Source: The Concord Principles, An Agenda for a New Democracy, # 5
, Feb 21, 2000
The economy is down, when measured by human yardsticks
Business commentators say the economy could scarcely be better. If, instead of corporate yardsticks, we use human yardsticks to measure the performance of the economy and go beyond the quantitative indices of annual economic growth, structural
deficiencies become readily evident. Despite record economic growth, corporate profits, and stock market highs year after year, a stunning array of deplorable conditions still prevails year after year. For example: - A majority of workers are making
less now, inflation adjusted, than in 1979
- Over 20% of children were growing up in poverty during the past decade
- The minimum wage is lower today, inflation-adjusted, than in 1979
- American workers are working longer
and longer hours with less time for family and community
- Consumer debt is at an all time high
- Personal bankruptcies are at a record level
- Personal savings are dropping to record lows
Source: Green Party Announcement Speech
, Feb 21, 2000
Fed worries wrongly about wage inflation over profits
Alan Greenspan, chairman of the Federal Reserve, is remarkably selective in what kind of inflation he is against. The Fed Chairman does show consistent concern about one inflationary indicator -- any rise in ordinary wages -- and he is regularly relieved
to see that they have been “stable,” even though labor’s productivity has been up sharply recently. It is clear that he loses little sleep over workers not sharing in the massive profits that their companies are reaping.
Source: In the Public Interest: “Inflation & the Federal Reserve”
, Nov 15, 1999
Spend surplus on public works & infrastructure
Strikingly absent from the debate [on spending the surplus] are recommendations on investing in a public works program. At no time in recent history has a program to construct, rebuild or repair crumbling bridges, schools, sewer lines, docks, parks, mass
transit systems, libraries, clinics, courthouses and other public amenities and infrastructure been so urgent or achievable. This-an era of burgeoning private wealth and large projected public surplus-is the time to reinvigorate our public investments.
Source: Article, “Perspectives On Federal Spending”
, Jul 27, 1999
1990s S&L crisis cost taxpayers billions
The savings and loan crisis of the late 1980s and early 1990s is probably the worst banking scandal in U.S. history. Taking advantage of the federal government's promise to insure
S & L deposits, scoundrels and reckless incompetents, pursuing risky investments or cynical Ponzi schemes, ran many of these institutions into the ground, frequently lining their own pockets in the process.

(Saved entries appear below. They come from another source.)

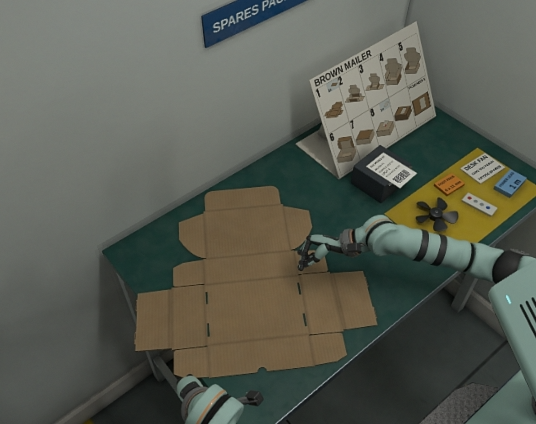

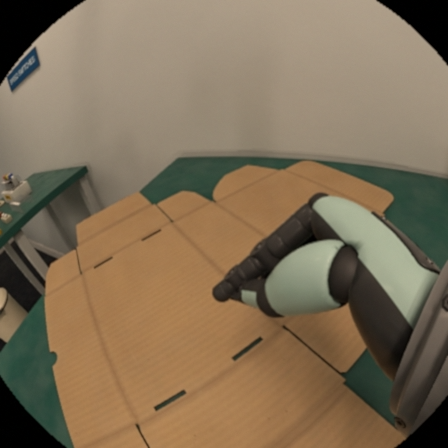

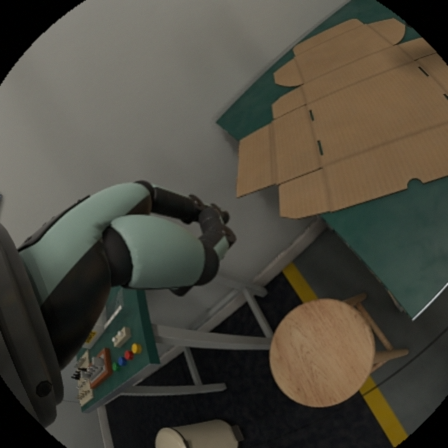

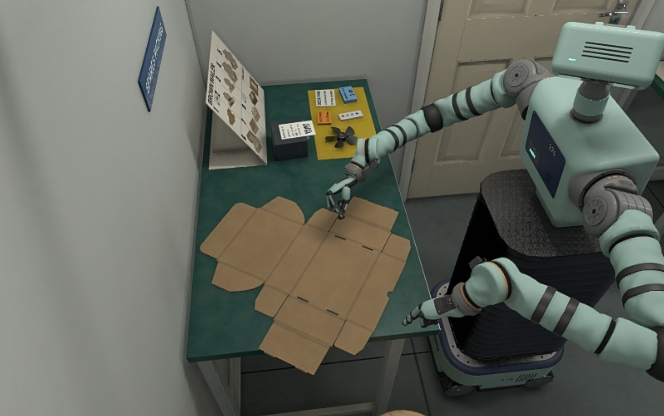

More than one thousand S & Ls closed their doors forever, requiring the federal government to create a new agency, the Resolution Trust Corporation, to manage the cleanup.
The cost of this debacle to taxpayers, who are forced to bail out this wave of crime, irresponsible speculation, and mismanagement, is in the hundreds of billions of dollars, with bills that extend into the next century.
Source: No Contest, by Ralph Nader, p. 39-40
, Dec 22, 1998
GNP fails to measure quality of life
Why don’t we analyze our economy qualitatively? And why are almost all the economic indices quantitative and oriented toward the corporate way of defining economic progress? Like the GNP: it has been going up in our country gradually for over twenty
years, but 80% of the people’s standard of living has been going down. That’s because we’re not looking at the qualitative aspects of these economic activities.For instance, if you have a lot of street crime or a lot of pollution, [dealing with those]
generates a lot of economic activity, profits, jobs, and sales. But that’s not something we really want an economy to spend its time doing. It’s necessary that it be done, but it doesn’t really advance the ability of people to buy homes or to pay for
their children’s education.
We don’t measure whether an economy is developing. We just measure whether companies are selling more, whether inventories are up or down, not whether the health, safety and economic well-being of people are being advanced.